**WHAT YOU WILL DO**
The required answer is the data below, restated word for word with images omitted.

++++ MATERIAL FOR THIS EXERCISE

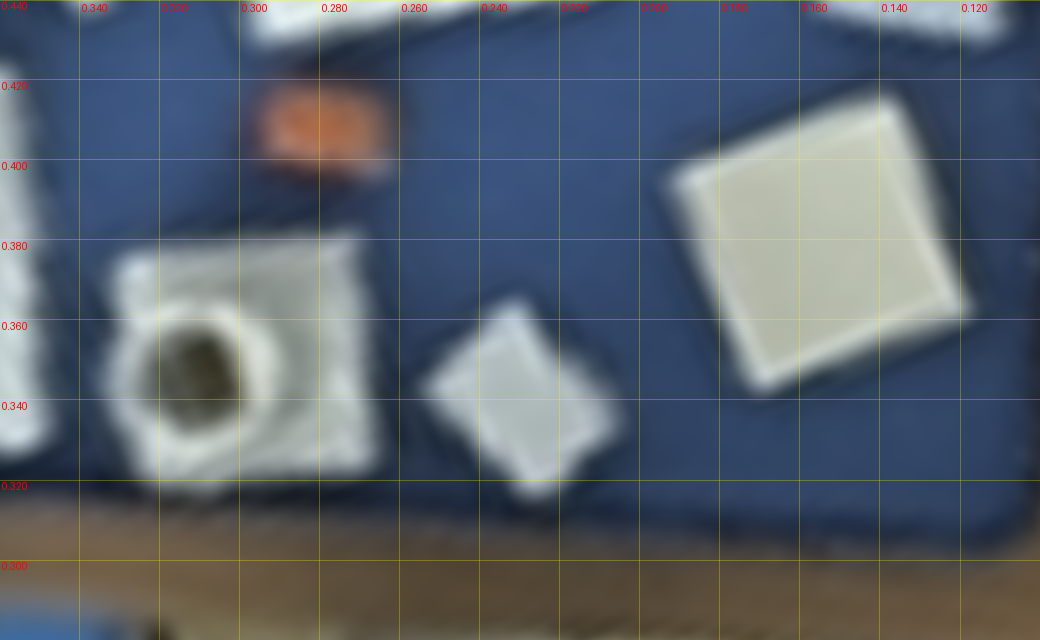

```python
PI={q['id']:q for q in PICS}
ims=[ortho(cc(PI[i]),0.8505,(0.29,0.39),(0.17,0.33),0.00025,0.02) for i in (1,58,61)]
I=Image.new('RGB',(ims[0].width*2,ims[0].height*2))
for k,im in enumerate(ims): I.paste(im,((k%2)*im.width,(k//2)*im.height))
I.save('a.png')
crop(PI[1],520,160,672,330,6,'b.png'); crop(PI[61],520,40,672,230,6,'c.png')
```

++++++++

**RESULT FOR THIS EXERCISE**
```python
PI={q['id']:q for q in PICS}
ims=[ortho(cc(PI[i]),0.8505,(0.29,0.39),(0.17,0.33),0.00025,0.02) for i in (1,58,61)]
I=Image.new('RGB',(ims[0].width*2,ims[0].height*2))
for k,im in enumerate(ims): I.paste(im,((k%2)*im.width,(k//2)*im.height))
I.save('a.png')
crop(PI[1],520,160,672,330,6,'b.png'); crop(PI[61],520,40,672,230,6,'c.png')
```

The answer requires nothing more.